Over the last couple weeks, the winners in the CD rate of the week search have been dominated by credit unions. However, most of these candidates shared a common pattern: they were small, served a unique and limited population, and generally not available outside of one given state. In terms of traditional banks, however, no candidates were really coming forward with anything above a 1 percent rate of return.
However, CIT Bank stands out among the bank crowd with a modest 1.2 percent rate of return on a 3-year CD offering currently available and a 1.6 percent rate of return on a 5-year CD option. Even the 2-year option is still slightly above the 1 percent mark paying customers with a 1.09 percent rate instead. To make the return better, customers have no fees to worry about with CIT banking products, including CDs and general saving accounts. This is a nice alternative from the usual bank approach these days of adding a fee to just about everything, especially below minimum balance levels.

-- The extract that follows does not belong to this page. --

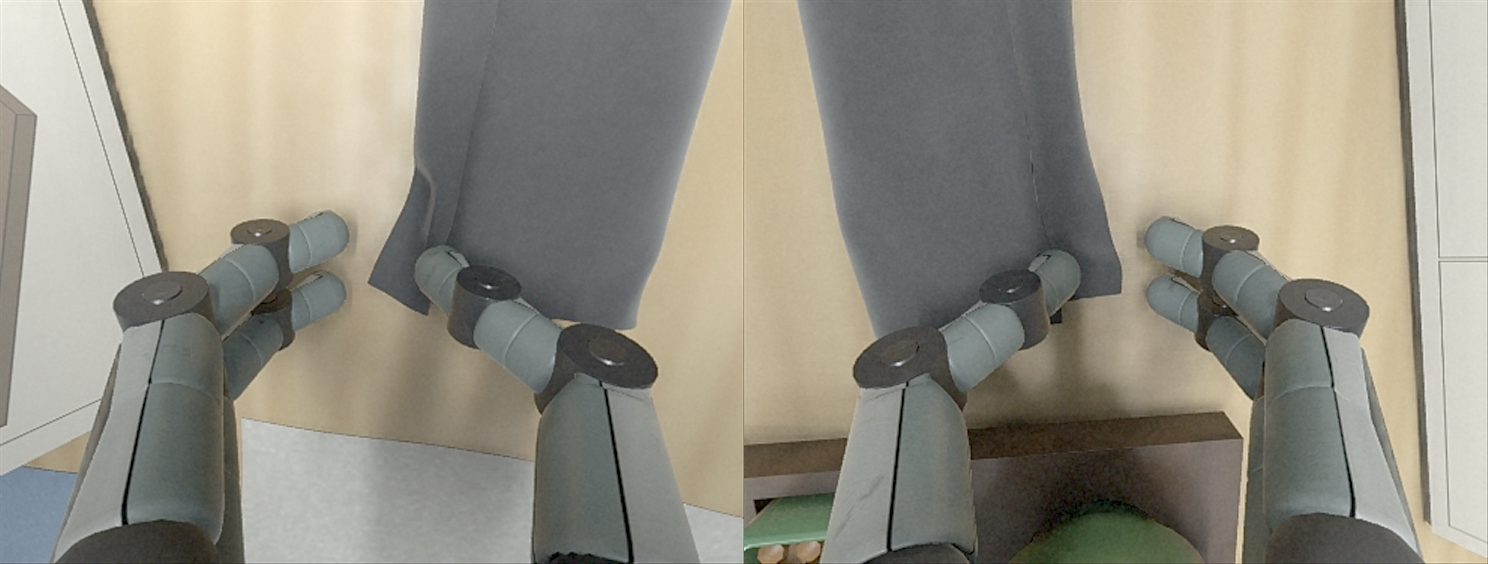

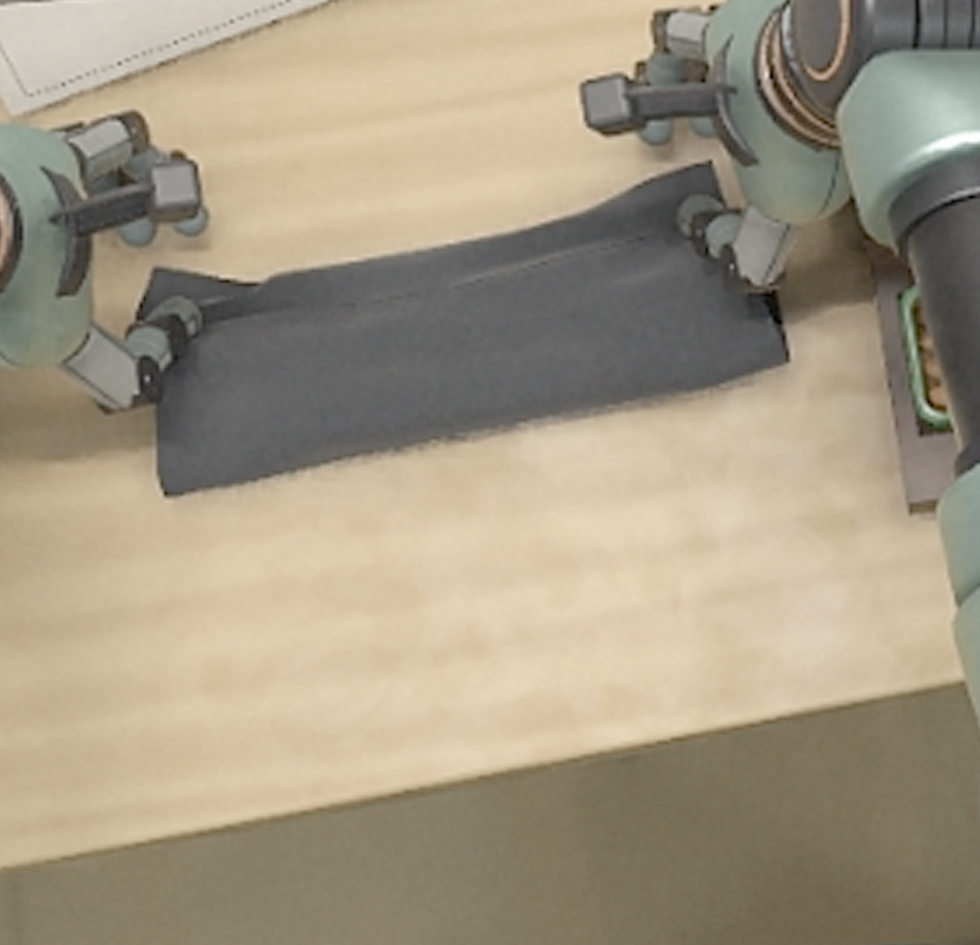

CIT Bank, which shouldn’t be confused with Citigroup, has been around for at least a century, first started by a fellow named Henry Ittleson. Today’s abbreviated name was originally referred to as Commercial Investment Trust with an initial focus on commercial customers. In modern times the Bank eventually began to open up to personal banking as well. Among the many financing deals CIT has been involved with, one business loan the institution provided helped fund the personal purchasing of Studebaker cars. The move opened the door for banks to enter into auto financing.
Like all banks, CIT deposits are federally insured up to $250,000 per account. However, unlike traditional banks, CIT is entirely an online, Internet-based operation, at least for personal banking customers. This streamlined approach is how CIT is then able to offer higher paying CD rates, similar to the ING Direct model from a few years ago.